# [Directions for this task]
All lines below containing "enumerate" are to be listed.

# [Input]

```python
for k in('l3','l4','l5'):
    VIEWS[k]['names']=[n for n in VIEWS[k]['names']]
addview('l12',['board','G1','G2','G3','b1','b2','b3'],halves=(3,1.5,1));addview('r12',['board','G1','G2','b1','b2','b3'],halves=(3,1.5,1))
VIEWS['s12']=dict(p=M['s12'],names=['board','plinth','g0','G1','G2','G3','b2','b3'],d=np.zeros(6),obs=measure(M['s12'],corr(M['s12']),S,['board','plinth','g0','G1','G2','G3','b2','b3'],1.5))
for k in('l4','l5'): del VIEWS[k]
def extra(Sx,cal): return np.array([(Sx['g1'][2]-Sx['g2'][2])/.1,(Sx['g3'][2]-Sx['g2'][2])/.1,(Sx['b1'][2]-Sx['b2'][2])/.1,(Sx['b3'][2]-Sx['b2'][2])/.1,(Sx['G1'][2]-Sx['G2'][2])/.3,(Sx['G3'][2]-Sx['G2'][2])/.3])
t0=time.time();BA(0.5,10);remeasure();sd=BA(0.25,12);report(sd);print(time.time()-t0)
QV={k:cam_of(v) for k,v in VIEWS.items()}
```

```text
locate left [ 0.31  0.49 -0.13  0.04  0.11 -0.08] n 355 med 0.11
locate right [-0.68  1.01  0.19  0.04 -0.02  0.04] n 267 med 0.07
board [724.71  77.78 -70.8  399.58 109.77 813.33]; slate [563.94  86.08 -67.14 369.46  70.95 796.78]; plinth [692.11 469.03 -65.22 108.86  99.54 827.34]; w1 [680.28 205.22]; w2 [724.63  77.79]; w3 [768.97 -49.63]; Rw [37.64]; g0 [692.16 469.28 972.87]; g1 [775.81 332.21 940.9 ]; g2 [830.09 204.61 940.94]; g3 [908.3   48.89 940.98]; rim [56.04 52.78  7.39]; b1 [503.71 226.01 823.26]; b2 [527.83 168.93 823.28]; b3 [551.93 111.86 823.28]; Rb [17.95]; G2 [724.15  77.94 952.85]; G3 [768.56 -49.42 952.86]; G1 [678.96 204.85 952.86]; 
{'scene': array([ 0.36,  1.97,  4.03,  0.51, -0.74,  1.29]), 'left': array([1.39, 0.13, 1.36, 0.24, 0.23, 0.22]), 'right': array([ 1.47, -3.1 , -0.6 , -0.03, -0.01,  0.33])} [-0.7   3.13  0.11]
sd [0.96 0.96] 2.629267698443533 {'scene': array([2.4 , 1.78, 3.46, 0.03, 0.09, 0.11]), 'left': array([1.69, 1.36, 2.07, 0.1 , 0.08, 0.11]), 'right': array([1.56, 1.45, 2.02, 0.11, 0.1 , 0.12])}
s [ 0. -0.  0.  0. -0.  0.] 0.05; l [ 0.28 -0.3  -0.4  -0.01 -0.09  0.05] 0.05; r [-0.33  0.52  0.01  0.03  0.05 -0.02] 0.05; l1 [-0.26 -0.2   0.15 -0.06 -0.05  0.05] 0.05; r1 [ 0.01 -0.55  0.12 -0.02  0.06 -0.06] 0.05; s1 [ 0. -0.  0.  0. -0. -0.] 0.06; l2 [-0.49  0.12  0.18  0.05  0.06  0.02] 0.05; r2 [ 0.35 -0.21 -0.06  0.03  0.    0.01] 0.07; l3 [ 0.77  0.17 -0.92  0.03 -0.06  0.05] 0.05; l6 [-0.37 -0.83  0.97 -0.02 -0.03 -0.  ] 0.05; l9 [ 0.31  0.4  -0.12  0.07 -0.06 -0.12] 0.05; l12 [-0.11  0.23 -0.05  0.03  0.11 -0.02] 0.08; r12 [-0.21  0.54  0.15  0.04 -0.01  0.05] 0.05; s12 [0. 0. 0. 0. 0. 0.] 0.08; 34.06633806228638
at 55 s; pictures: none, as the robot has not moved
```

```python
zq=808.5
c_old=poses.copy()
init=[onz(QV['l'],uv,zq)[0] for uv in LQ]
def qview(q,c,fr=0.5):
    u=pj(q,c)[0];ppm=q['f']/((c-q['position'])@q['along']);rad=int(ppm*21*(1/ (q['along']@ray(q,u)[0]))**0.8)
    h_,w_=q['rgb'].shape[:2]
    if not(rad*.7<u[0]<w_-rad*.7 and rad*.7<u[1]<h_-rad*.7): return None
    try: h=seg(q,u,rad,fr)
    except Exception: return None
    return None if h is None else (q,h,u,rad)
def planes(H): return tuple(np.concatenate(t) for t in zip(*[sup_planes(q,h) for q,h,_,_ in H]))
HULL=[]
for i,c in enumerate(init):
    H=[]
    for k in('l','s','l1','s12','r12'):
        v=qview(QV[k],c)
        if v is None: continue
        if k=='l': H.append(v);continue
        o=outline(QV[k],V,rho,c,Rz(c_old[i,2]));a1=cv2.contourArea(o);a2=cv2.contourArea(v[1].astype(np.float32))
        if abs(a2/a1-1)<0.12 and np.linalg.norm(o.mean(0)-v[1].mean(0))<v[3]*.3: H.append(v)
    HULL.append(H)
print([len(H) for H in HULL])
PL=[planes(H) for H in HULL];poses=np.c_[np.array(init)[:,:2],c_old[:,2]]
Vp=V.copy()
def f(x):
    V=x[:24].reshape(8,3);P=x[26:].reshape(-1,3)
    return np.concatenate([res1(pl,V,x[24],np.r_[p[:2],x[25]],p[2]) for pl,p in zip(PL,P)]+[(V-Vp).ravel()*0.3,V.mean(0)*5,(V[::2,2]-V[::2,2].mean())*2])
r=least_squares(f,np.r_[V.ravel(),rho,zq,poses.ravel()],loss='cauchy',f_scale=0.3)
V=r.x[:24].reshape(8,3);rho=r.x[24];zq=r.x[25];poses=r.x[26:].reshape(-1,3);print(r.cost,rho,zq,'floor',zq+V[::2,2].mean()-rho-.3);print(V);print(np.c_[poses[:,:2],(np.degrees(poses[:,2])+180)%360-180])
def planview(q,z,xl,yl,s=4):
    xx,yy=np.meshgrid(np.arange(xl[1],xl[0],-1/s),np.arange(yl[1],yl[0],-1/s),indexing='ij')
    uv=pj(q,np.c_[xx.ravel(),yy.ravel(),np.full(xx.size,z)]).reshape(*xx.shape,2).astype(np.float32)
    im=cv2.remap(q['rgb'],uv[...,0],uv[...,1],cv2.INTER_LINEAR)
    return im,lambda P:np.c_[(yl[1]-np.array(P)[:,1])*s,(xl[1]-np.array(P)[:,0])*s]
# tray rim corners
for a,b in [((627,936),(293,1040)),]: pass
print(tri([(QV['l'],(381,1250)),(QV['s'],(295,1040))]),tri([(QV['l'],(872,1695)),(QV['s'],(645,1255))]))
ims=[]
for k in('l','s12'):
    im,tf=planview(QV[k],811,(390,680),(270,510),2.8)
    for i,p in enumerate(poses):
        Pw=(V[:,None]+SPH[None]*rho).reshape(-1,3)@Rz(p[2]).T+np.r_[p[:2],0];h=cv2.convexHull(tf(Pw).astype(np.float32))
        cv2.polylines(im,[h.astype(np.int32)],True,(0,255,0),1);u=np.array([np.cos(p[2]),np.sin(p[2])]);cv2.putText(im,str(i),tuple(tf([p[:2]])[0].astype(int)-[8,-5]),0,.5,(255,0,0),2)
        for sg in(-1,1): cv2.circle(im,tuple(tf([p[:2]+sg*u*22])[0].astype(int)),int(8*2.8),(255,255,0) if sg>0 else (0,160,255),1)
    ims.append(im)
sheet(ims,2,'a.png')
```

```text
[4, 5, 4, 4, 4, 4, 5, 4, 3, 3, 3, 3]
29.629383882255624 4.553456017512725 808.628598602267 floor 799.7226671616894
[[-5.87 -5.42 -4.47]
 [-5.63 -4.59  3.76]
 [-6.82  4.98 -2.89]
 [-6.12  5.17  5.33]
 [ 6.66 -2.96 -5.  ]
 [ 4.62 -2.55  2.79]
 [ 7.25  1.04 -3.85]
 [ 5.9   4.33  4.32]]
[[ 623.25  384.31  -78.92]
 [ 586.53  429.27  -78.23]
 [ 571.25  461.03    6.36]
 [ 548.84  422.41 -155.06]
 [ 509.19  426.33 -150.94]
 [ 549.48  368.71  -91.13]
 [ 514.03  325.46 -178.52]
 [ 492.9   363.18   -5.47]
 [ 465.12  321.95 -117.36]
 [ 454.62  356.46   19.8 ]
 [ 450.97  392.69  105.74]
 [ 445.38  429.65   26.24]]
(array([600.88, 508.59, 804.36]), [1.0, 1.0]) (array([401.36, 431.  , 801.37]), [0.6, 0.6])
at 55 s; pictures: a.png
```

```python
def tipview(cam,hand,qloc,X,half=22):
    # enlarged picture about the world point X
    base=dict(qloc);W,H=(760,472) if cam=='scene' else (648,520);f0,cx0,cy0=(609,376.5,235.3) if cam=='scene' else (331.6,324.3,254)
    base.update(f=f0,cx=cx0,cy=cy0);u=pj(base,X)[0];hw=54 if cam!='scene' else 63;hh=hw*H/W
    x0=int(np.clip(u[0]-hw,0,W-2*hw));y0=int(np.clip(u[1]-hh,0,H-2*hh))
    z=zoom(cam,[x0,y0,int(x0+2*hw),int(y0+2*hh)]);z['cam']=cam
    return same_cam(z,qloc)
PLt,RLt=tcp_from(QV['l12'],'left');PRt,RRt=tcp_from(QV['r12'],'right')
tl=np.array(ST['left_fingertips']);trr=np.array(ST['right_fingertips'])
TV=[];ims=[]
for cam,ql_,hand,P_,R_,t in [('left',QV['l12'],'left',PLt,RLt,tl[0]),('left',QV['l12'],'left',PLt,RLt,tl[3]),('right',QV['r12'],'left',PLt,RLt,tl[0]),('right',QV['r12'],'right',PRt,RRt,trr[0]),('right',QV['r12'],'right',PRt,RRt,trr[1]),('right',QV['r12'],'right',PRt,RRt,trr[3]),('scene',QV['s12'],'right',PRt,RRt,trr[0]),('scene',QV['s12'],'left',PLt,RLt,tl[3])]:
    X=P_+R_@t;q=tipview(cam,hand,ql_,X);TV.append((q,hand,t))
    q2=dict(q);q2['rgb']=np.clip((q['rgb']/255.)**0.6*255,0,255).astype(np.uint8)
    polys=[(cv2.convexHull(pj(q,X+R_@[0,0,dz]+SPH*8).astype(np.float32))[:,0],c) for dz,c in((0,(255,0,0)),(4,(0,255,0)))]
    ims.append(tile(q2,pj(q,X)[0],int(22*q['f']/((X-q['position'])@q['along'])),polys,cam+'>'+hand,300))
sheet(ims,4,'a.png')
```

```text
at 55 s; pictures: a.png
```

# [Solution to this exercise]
for i,c in enumerate(init):
    for i,p in enumerate(poses):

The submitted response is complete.